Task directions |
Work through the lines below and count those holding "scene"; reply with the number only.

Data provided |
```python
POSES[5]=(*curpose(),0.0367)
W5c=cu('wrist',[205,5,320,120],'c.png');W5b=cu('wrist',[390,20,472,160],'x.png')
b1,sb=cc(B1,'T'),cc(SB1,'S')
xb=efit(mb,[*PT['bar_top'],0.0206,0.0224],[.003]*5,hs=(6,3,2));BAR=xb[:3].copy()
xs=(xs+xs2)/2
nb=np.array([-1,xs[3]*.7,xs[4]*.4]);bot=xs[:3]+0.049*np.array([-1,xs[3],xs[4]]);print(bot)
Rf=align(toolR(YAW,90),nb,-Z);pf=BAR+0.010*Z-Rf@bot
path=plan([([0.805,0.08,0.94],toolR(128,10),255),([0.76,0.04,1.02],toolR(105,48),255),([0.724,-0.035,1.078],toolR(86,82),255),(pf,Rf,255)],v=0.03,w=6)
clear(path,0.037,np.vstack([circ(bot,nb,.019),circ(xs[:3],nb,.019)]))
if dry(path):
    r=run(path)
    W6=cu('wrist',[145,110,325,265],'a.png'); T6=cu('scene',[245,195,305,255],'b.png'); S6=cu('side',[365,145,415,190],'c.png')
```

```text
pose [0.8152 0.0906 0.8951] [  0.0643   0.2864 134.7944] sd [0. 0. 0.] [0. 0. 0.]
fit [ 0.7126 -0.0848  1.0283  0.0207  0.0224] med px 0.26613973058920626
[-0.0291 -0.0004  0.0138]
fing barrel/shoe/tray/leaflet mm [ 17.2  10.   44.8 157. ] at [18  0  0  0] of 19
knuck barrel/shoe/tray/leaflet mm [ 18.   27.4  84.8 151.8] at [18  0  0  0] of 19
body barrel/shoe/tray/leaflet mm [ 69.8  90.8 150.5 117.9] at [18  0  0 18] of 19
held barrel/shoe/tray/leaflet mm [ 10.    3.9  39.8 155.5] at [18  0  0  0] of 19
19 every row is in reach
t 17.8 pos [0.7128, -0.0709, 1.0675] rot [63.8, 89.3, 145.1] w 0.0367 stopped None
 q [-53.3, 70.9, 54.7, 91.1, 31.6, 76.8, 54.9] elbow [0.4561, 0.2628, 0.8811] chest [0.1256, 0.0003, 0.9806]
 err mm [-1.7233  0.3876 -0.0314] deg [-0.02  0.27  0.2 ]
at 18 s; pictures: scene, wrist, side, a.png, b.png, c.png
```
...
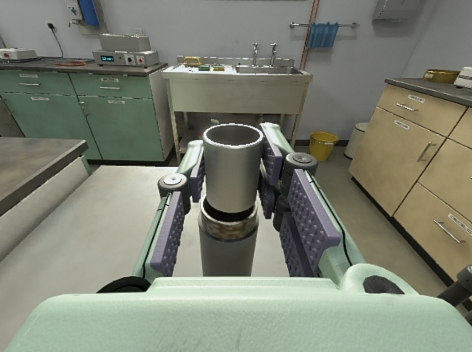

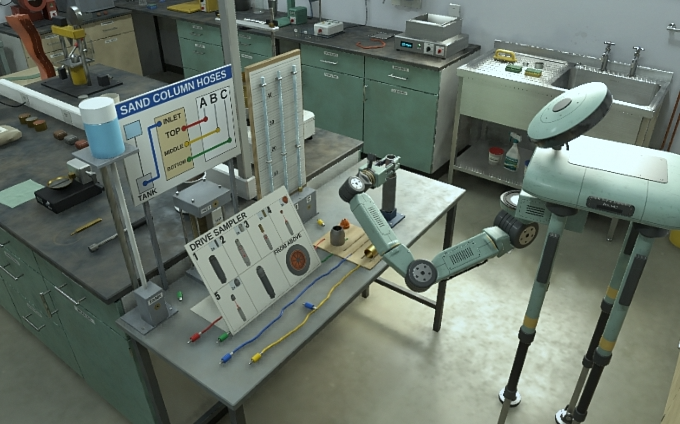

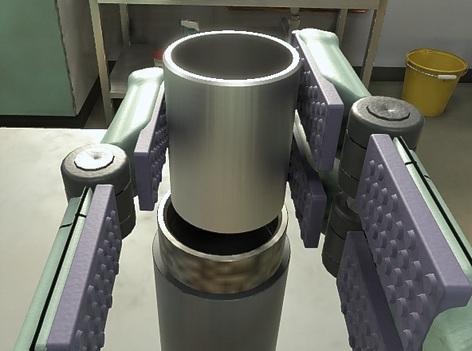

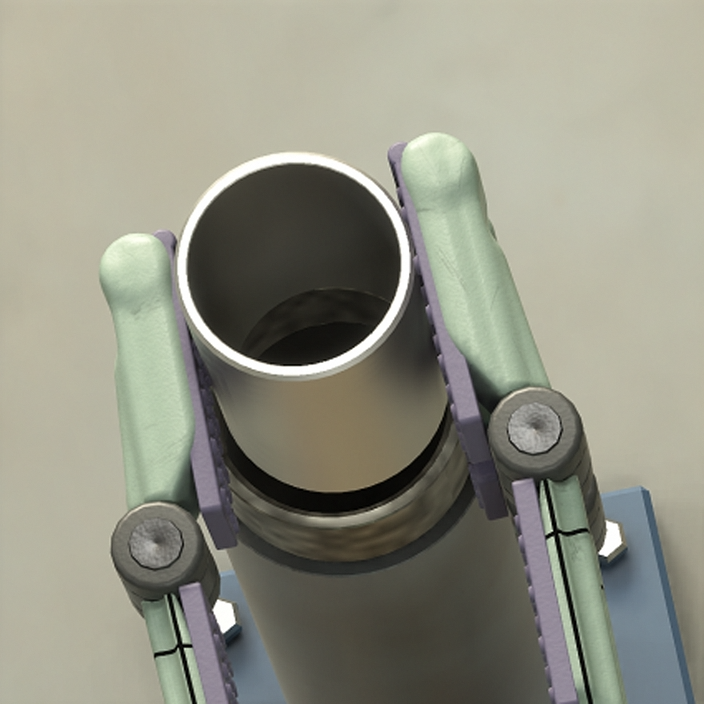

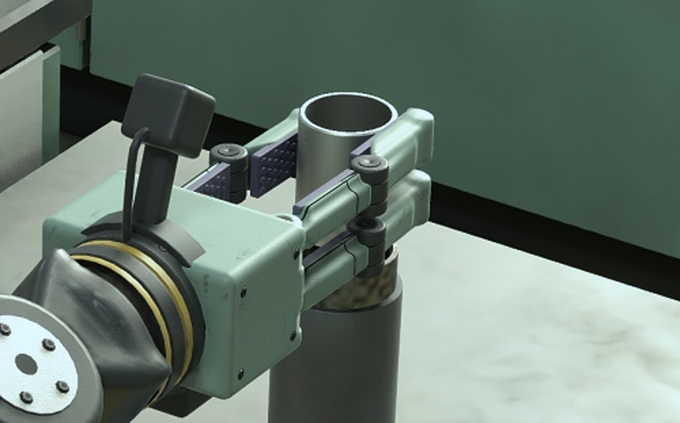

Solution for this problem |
2